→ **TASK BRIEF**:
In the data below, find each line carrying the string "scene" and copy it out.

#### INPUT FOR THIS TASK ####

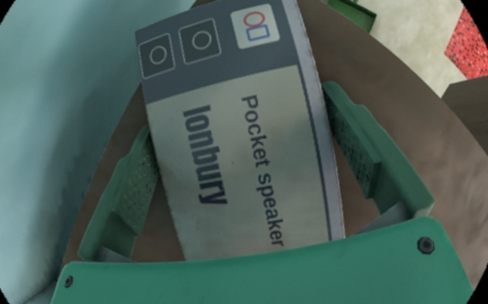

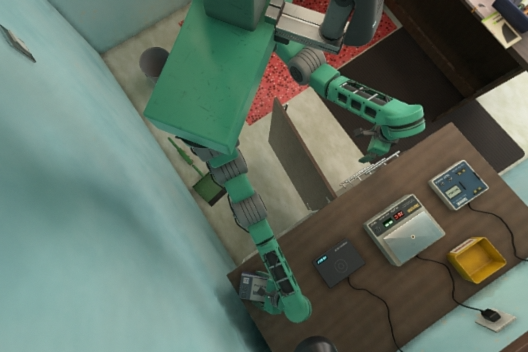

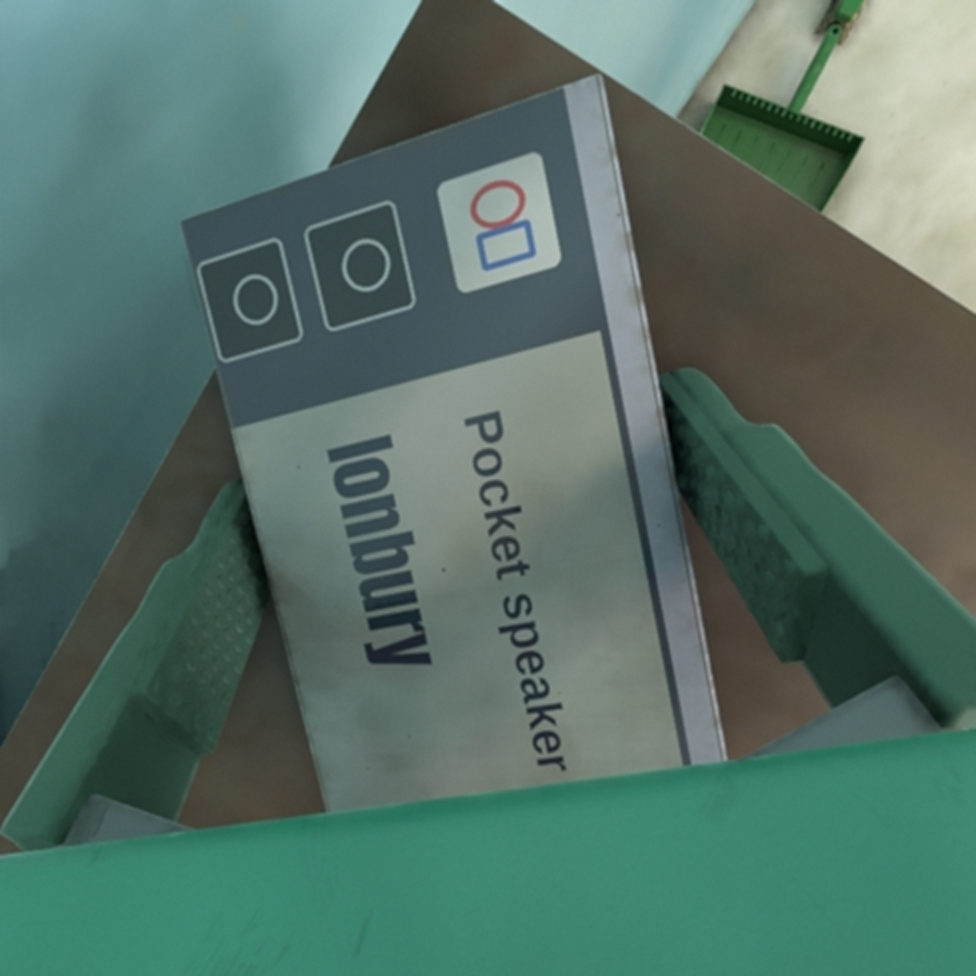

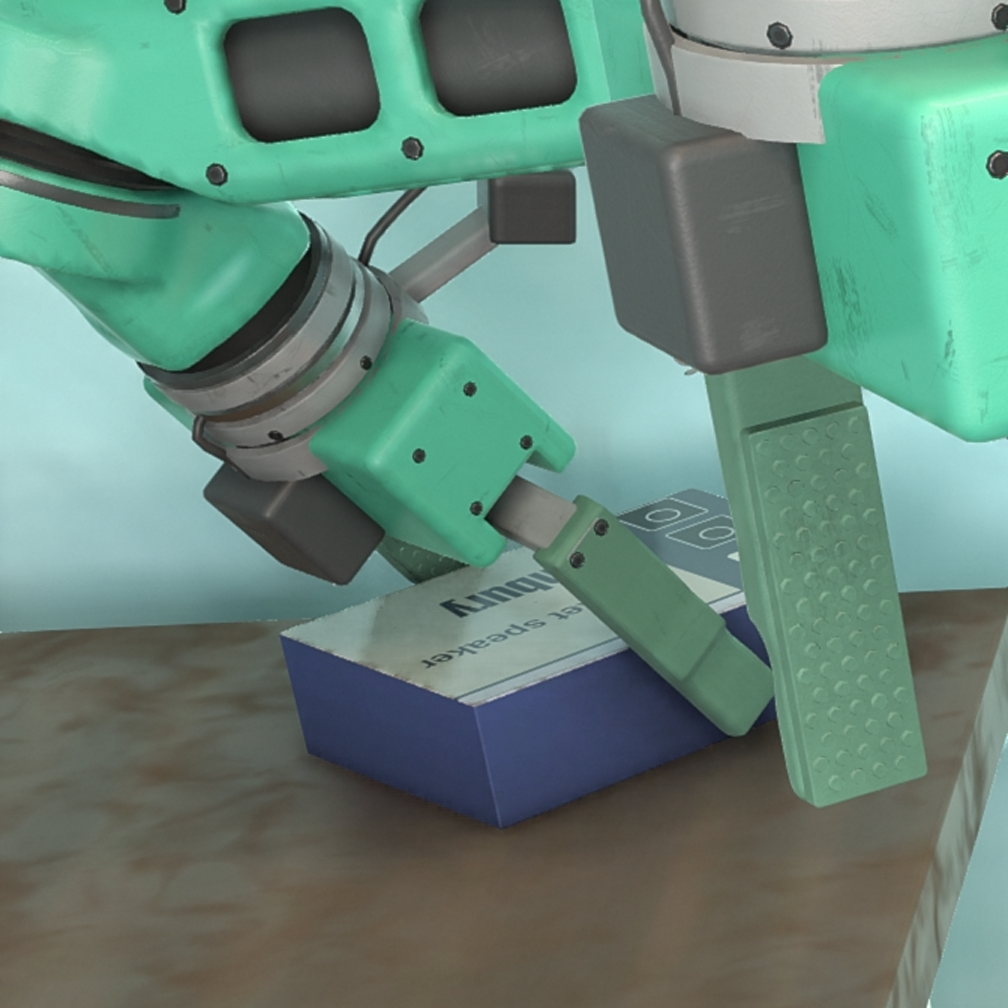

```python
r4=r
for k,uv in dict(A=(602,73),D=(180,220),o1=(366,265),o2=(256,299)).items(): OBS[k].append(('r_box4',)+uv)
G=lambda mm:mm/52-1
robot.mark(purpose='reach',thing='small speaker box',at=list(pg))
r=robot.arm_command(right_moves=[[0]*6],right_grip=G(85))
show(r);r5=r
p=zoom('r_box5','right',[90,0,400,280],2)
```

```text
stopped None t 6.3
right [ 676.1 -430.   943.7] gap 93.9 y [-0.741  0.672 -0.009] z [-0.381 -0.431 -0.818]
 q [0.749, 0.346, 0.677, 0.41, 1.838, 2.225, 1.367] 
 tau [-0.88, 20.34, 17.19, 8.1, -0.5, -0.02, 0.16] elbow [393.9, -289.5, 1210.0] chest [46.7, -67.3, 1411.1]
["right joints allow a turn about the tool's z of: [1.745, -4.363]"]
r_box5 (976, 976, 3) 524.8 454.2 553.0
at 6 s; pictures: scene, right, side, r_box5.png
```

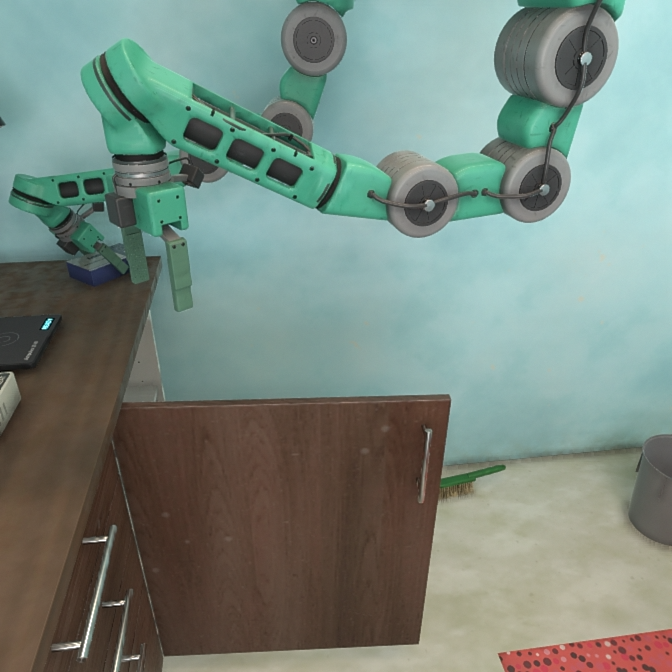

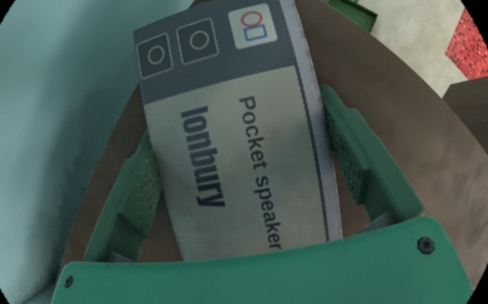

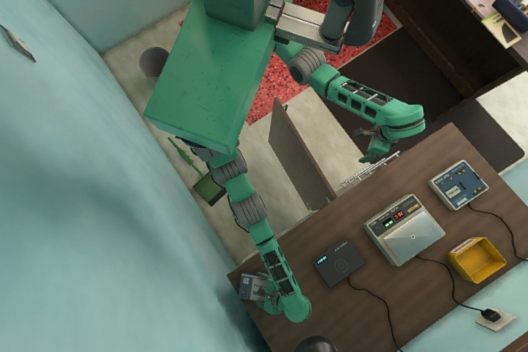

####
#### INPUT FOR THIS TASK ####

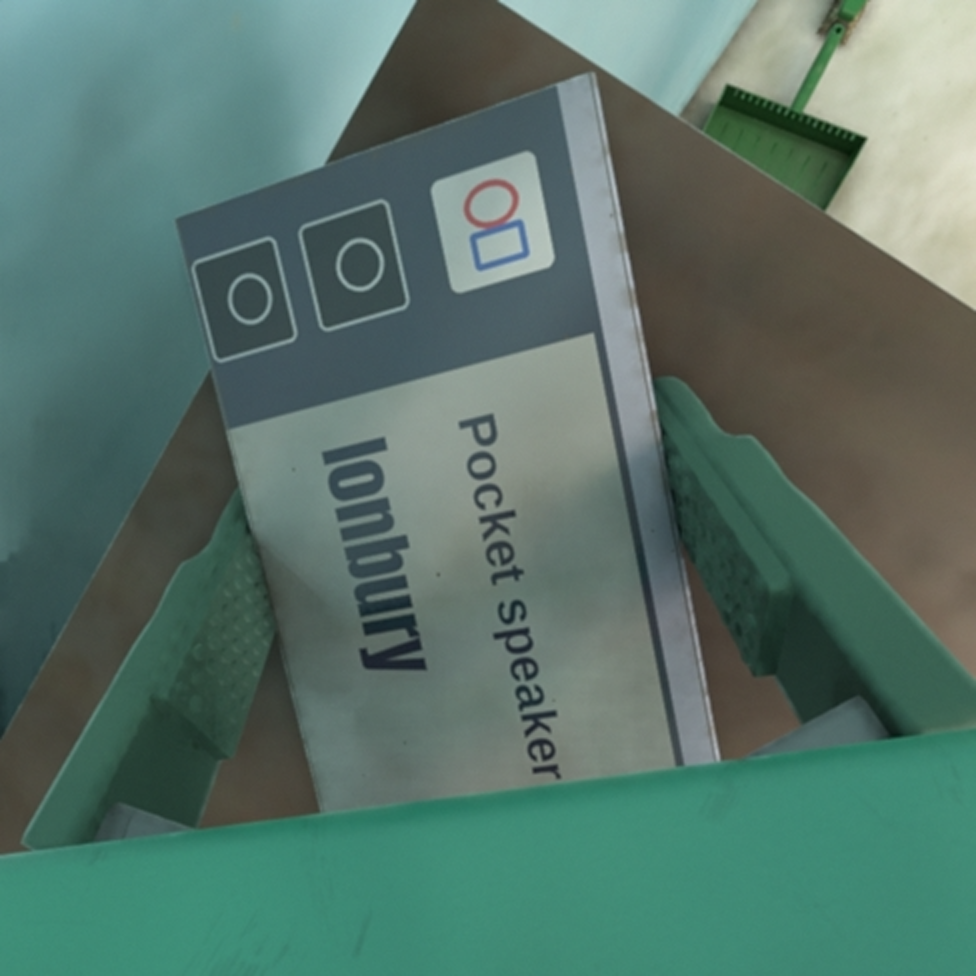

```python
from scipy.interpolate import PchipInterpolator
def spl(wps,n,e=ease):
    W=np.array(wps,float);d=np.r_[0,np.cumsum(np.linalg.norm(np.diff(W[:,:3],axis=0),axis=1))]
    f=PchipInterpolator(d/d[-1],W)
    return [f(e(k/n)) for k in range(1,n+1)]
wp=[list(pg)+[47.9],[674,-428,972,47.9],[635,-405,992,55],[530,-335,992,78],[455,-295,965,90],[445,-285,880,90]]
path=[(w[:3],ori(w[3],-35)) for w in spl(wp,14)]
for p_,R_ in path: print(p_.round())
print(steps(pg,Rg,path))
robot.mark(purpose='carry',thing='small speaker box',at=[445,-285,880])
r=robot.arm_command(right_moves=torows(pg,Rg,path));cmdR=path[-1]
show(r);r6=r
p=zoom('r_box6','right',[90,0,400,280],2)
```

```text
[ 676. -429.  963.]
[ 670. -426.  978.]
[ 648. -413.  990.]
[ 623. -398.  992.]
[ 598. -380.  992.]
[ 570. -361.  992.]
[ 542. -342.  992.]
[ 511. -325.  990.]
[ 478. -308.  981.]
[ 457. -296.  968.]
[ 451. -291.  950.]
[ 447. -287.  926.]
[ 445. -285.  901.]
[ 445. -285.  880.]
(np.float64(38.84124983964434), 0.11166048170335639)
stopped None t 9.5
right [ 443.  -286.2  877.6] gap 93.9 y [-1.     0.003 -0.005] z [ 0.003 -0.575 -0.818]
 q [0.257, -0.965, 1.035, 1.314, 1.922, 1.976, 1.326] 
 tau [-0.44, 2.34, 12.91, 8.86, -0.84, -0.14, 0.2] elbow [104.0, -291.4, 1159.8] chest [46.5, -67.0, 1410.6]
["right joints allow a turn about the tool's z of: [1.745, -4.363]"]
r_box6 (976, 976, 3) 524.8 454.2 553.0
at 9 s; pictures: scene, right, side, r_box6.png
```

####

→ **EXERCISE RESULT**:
at 6 s; pictures: scene, right, side, r_box5.png
at 9 s; pictures: scene, right, side, r_box6.png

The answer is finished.